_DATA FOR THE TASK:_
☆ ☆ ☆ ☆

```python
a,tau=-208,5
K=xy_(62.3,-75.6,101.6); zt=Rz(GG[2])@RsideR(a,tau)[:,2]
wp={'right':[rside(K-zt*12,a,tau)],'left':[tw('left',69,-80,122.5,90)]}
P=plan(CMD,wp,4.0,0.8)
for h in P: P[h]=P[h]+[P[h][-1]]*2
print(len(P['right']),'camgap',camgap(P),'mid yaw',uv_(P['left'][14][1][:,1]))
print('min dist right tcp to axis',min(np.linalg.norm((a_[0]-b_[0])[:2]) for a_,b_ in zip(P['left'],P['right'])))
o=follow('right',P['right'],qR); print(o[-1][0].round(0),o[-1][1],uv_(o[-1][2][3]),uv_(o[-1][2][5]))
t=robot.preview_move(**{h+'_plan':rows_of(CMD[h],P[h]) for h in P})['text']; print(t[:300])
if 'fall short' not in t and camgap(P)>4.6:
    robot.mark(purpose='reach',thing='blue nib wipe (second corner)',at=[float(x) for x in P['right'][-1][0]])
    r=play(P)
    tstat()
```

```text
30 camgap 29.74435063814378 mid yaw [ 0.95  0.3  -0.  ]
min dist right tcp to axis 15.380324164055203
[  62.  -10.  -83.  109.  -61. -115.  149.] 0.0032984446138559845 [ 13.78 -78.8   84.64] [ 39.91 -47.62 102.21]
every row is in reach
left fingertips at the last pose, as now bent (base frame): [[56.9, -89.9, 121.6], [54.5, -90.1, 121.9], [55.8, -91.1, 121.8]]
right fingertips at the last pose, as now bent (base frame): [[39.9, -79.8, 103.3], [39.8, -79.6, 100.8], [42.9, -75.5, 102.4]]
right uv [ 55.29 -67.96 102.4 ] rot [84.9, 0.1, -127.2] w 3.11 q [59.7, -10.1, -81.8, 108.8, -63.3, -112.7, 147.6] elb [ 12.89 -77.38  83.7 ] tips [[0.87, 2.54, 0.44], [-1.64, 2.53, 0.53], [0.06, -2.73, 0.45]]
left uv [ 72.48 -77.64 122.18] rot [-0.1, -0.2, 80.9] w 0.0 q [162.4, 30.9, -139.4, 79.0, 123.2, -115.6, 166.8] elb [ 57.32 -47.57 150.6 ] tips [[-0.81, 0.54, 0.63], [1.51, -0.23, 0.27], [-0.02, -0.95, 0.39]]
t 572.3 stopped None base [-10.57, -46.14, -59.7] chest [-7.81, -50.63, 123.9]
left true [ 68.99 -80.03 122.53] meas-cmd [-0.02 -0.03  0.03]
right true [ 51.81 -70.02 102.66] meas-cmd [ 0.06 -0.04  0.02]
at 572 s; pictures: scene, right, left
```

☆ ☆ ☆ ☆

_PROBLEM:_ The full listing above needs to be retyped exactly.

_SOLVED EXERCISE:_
```python
a,tau=-208,5
K=xy_(62.3,-75.6,101.6); zt=Rz(GG[2])@RsideR(a,tau)[:,2]
wp={'right':[rside(K-zt*12,a,tau)],'left':[tw('left',69,-80,122.5,90)]}
P=plan(CMD,wp,4.0,0.8)
for h in P: P[h]=P[h]+[P[h][-1]]*2
print(len(P['right']),'camgap',camgap(P),'mid yaw',uv_(P['left'][14][1][:,1]))
print('min dist right tcp to axis',min(np.linalg.norm((a_[0]-b_[0])[:2]) for a_,b_ in zip(P['left'],P['right'])))
o=follow('right',P['right'],qR); print(o[-1][0].round(0),o[-1][1],uv_(o[-1][2][3]),uv_(o[-1][2][5]))
t=robot.preview_move(**{h+'_plan':rows_of(CMD[h],P[h]) for h in P})['text']; print(t[:300])
if 'fall short' not in t and camgap(P)>4.6:
    robot.mark(purpose='reach',thing='blue nib wipe (second corner)',at=[float(x) for x in P['right'][-1][0]])
    r=play(P)
    tstat()
```

```text
30 camgap 29.74435063814378 mid yaw [ 0.95  0.3  -0.  ]
min dist right tcp to axis 15.380324164055203
[  62.  -10.  -83.  109.  -61. -115.  149.] 0.0032984446138559845 [ 13.78 -78.8   84.64] [ 39.91 -47.62 102.21]
every row is in reach
left fingertips at the last pose, as now bent (base frame): [[56.9, -89.9, 121.6], [54.5, -90.1, 121.9], [55.8, -91.1, 121.8]]
right fingertips at the last pose, as now bent (base frame): [[39.9, -79.8, 103.3], [39.8, -79.6, 100.8], [42.9, -75.5, 102.4]]
right uv [ 55.29 -67.96 102.4 ] rot [84.9, 0.1, -127.2] w 3.11 q [59.7, -10.1, -81.8, 108.8, -63.3, -112.7, 147.6] elb [ 12.89 -77.38  83.7 ] tips [[0.87, 2.54, 0.44], [-1.64, 2.53, 0.53], [0.06, -2.73, 0.45]]
left uv [ 72.48 -77.64 122.18] rot [-0.1, -0.2, 80.9] w 0.0 q [162.4, 30.9, -139.4, 79.0, 123.2, -115.6, 166.8] elb [ 57.32 -47.57 150.6 ] tips [[-0.81, 0.54, 0.63], [1.51, -0.23, 0.27], [-0.02, -0.95, 0.39]]
t 572.3 stopped None base [-10.57, -46.14, -59.7] chest [-7.81, -50.63, 123.9]
left true [ 68.99 -80.03 122.53] meas-cmd [-0.02 -0.03  0.03]
right true [ 51.81 -70.02 102.66] meas-cmd [ 0.06 -0.04  0.02]
at 572 s; pictures: scene, right, left
```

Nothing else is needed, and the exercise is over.